No doubt some Iraqis will welcome the U.S. effort to disassemble their country and rebuild it. But others can be expected to resist this effort. The Kurds will fight any plan that gives Turkey a presence in the country or leaves the northern cities of Kirkuk and Mosul under non-Kurdish rule. The Shiites will contest any government headed by Sunnis (and vice versa). Finally, officeholders in the old regime will resist being replaced by exiles brought in by the United States. The list of would-be dissenters is a long one.

It is to contain this internal disorder that U.S. military authorities anticipate the need for a large, long-term military presence in Iraq. Asked in February how many troops would be required for this purpose, the Army's chief of staff, General Eric K. Shinseki, was unequivocal: "I would say that what's been mobilized to this point, something on the order of several hundred thousand soldiers."

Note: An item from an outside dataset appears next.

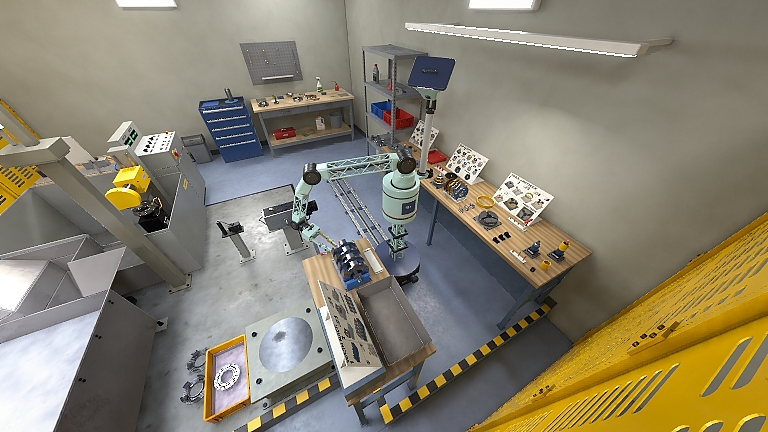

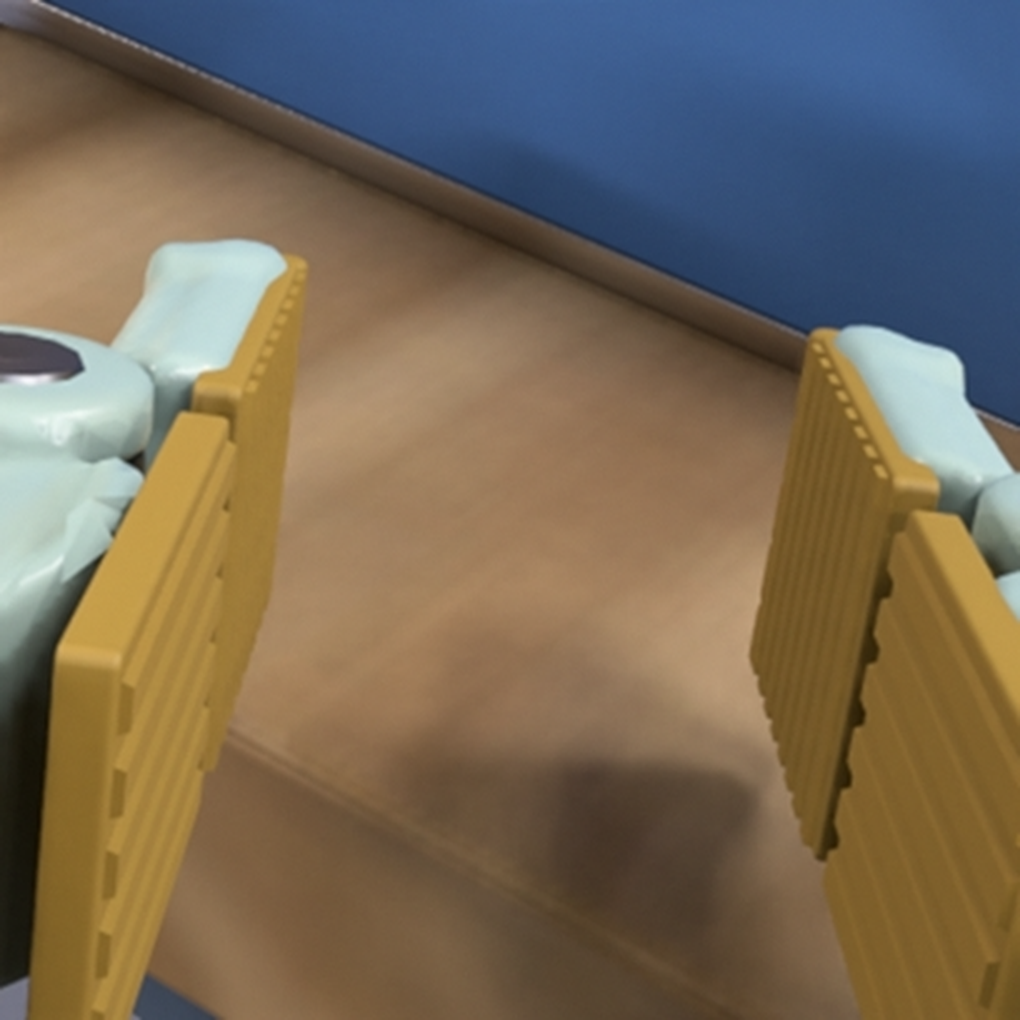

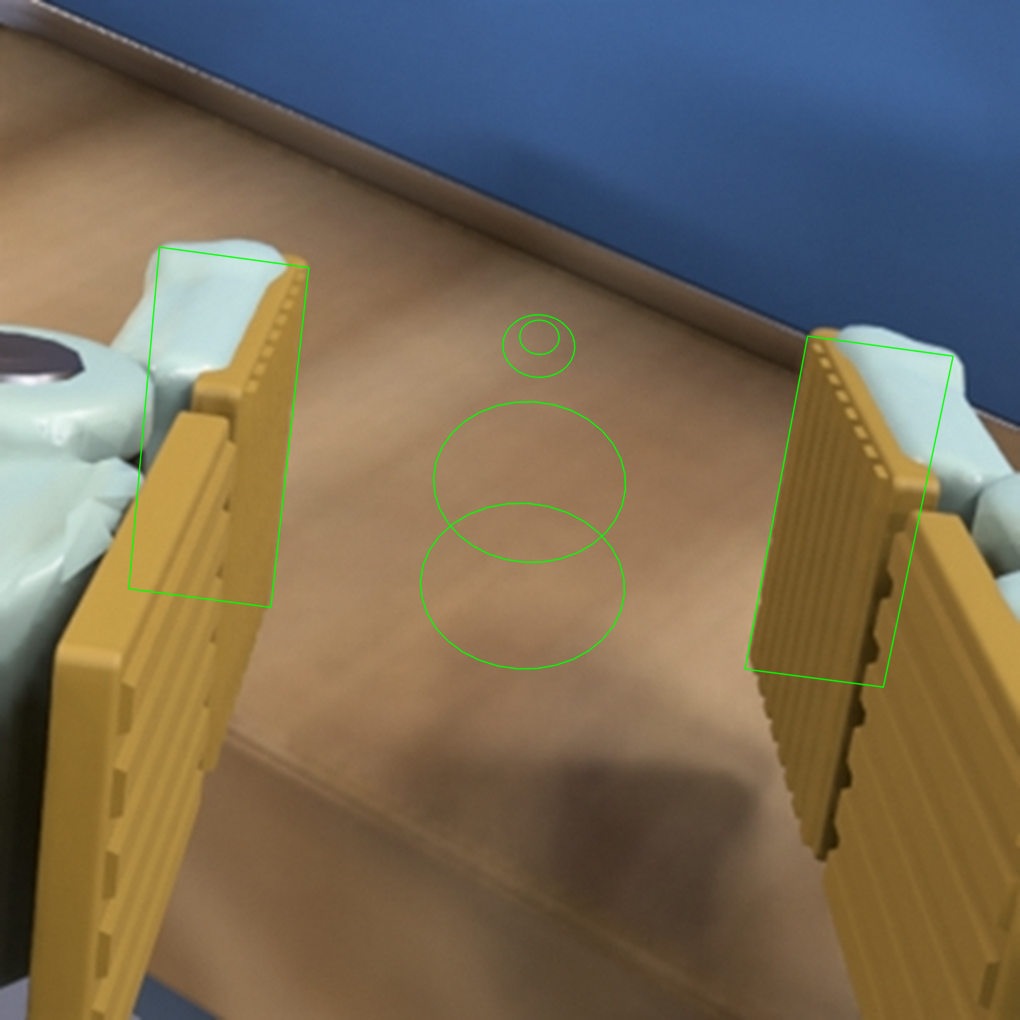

General Shinseki's estimate was later disputed by top civilian officers at the Department of Defense, who say the job can be done with fewer U.S. troops. But experts at the Center for Strategic and Budgetary Assessments, a Washington public-policy organization, estimate that at least 150,000 U.S. soldiers will be needed in Iraq until some degree of order is established -- a task that will take many months and probably years to achieve (and at a cost of hundreds of billions of dollars).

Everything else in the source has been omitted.